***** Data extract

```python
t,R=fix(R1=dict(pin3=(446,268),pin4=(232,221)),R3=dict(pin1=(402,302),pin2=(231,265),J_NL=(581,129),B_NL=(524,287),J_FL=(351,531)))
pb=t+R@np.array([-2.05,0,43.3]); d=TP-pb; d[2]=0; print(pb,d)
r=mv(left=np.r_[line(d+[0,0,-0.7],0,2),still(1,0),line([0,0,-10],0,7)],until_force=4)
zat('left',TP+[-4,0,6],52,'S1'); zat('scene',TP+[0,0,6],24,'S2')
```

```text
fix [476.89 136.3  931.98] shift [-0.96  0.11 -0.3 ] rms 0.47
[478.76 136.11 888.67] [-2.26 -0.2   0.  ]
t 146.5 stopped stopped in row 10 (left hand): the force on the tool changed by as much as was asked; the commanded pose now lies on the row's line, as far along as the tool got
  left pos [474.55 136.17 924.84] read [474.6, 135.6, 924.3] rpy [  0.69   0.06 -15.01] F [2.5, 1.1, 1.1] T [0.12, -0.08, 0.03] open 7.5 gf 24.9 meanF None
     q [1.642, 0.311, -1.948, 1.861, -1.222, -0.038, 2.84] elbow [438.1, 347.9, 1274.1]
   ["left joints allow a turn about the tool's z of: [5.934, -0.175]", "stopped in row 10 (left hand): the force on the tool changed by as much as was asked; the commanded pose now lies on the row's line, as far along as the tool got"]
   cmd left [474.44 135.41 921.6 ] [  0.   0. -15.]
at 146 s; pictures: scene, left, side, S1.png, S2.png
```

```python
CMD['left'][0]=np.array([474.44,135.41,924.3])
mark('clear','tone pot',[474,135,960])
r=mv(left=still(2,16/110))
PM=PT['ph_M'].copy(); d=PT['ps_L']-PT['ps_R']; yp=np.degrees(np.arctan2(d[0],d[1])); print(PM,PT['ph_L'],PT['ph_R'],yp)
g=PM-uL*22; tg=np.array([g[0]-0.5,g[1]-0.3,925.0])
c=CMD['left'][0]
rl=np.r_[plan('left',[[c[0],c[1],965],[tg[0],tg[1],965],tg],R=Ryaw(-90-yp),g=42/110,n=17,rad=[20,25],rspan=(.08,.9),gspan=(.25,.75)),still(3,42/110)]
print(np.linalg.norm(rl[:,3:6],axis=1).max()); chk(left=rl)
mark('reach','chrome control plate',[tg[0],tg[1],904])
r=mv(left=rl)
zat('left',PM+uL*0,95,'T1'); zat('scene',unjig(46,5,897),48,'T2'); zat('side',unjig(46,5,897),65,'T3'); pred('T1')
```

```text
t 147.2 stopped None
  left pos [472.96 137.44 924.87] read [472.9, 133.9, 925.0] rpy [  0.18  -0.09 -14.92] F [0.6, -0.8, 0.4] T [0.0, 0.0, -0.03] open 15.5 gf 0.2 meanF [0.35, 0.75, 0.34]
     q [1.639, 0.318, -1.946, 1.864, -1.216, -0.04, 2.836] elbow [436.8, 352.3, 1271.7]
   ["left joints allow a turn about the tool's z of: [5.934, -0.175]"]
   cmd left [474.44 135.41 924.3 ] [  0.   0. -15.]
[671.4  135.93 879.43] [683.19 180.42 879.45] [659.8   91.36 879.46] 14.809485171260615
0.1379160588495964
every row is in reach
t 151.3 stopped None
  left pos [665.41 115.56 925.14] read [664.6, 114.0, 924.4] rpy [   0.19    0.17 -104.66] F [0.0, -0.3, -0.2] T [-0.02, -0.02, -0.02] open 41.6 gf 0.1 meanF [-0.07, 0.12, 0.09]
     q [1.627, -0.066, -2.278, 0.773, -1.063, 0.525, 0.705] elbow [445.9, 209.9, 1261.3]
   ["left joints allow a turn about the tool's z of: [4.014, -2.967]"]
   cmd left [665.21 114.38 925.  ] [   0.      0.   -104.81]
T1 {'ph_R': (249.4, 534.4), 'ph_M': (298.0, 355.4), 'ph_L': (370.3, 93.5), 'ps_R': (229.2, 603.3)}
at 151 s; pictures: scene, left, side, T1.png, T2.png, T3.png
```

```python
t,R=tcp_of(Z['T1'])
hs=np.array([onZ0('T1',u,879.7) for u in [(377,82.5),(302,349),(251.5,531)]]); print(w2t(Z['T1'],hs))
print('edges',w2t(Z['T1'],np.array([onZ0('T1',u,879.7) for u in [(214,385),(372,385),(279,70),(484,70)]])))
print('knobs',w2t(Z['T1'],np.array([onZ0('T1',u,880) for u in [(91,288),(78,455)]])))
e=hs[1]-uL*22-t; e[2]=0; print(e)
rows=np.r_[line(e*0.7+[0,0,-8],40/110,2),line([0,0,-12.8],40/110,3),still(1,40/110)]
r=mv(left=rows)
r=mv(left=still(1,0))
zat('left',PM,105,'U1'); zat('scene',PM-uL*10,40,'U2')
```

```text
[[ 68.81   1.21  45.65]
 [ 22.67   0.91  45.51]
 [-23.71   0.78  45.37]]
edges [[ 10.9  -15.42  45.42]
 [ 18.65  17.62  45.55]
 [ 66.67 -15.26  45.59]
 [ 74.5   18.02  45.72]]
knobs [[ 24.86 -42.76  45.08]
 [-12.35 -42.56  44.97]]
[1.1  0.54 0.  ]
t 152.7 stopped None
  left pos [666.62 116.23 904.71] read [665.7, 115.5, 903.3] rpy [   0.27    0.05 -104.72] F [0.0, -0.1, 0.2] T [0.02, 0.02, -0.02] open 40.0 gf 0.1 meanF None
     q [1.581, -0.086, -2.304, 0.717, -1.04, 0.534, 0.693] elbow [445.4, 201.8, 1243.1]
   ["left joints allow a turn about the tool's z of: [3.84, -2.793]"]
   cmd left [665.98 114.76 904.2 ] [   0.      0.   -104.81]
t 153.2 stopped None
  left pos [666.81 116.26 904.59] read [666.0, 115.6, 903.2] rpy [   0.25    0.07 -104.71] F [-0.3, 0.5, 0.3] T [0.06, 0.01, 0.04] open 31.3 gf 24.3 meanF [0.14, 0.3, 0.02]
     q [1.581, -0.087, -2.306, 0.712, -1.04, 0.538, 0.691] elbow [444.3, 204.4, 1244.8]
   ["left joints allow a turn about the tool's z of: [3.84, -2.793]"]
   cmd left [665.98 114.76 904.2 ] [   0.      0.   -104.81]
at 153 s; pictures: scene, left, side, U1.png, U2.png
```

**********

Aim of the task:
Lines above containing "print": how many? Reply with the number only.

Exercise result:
7